The more Carl thought about his life, the angrier he felt. It wasn't the pickles. Carl didn't mind helping out and keeping the store ship-shape. He was a Vanderhorn too. His reputation was on the line just as Jesse's. It was the way Jesse went about it. It was his degrading tone and demanding demeanor Carl had trouble understanding. It wasn't necessary to shout. He could hear, he wasn't deaf or dumb. Why couldn't Jesse inform him that a jar broke on isle two? Why was it always an order instead of a revelation? And, Alice. She meant well, but her coddling left him frustrated. To just shove it aside would seem rude but at times that's what he yearned to do. Carl wanted to shove the both of them aside, but didn't know how.

He roamed the cold shoreline trying to calm himself but the anger welled inside like hot lava must churn in the bowels of the earth. He needed to release the burning and the only way he knew how was to physically lash out. Carl never directed his anger toward people. He was sensible enough to recognize the division between the people who hurt and the innocent public. He took his anger out on himself by bashing rocks to his legs or hitting his fist to a concrete wall until the blood ran off his elbow.

"Hey you?" A voice yelled. "This is private beach here. You're not supposed to be here." Carl turned around and saw a middle-aged man in bathing trunks quickly approaching. His mouth was moving, but in his anger, Carl couldn't make out the words.

"I'll have to ask you not to walk on this section of the beach anymore." the man said. "I pay good money for this beach and part of the reason is because it's private. Hey, are you listening to me?" the man shouted. •

"What, I'm sorry." Carl said. He finally realized the man was speaking to him.

"I said get off this beach."

"Why?" Carl asked.

"I told you why, are you, retarded? Don't come around here anymore, this is private beach. If I see you here again I'll call the police." When the man turned around, Carl watched him walk off in a huff. What had he done wrong, he wondered? And since when had the ocean become private property? Carl became confused. His family's arguing drove him off and now a stranger was driving him from the one place he found solitude. Carl began to scream as loud as he could. His mouth opened; his knees bent, and he let out a shrill that could be heard a mile up the beach. The man turned to look and when he saw Carl screaming; ran toward his house to call the police.

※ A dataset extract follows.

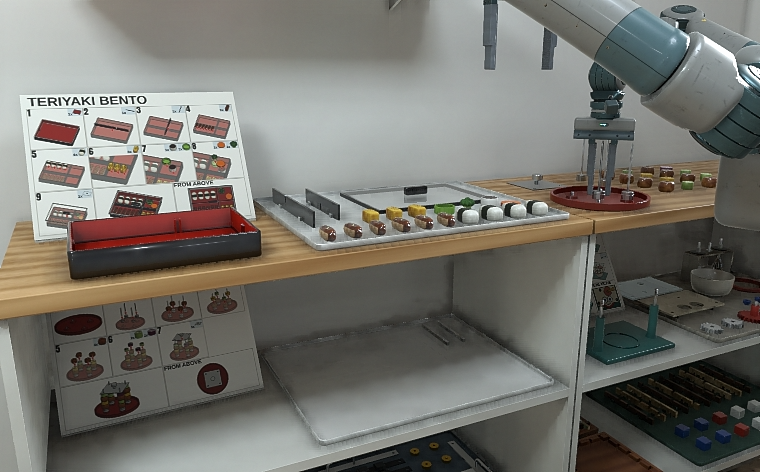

For thirty seconds Carl let off steam and when his scream finished, he felt better. It was easier than punching stone and much more tolerable than pounding his shin with a rock.

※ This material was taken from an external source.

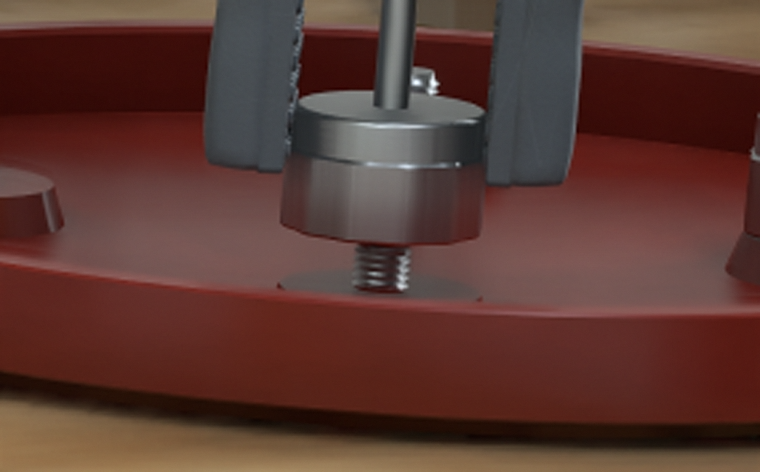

He walked to the road then had a seat on the bus bench. Carl watched the traffic passing, the shiny new cars zipping from light to light, passing, honking, rushing nowhere in particular. He felt a sense of calm in having no place to go, but Carl had to go somewhere. Everyone needed to be somewhere.

He thought about staying on the bus bench but reasoned the driver's would get angry having to stop then his refusing to board. He thought about going to the library but his card was home in his wallet, and besides, he'd already read every book they had.

Finally, Carl concluded there was only one place he could go. He started toward Attison with a heavy heart and when he came to the alley, stopped to take a deep breath before going on. The grocery store was just a few doors down and he hoped Jesse and Alice were through arguing. It would push him over the edge to hear their shouting now. He came to the back door and took another deep breath. When he stepped inside, Alice was in the back room. She was checking the meat platters for the morning pick-ups, seeing to it he had done them correctly.

"Carl!" she said, tears in her eyes, running to hug her baby boy. "Where did you go, I was so worried?"

"Nowhere, ma, I just went out."

"Out, where out? You could have been hurt, Carl. You shouldn't just go out without telling me. I worry so much. Are you alright?"

"Ma, stop worrying about me, okay?" Carl said, hoping Alice might listen to his meaning.

"How can a mother do that, Carl?" she said, hugging her boy.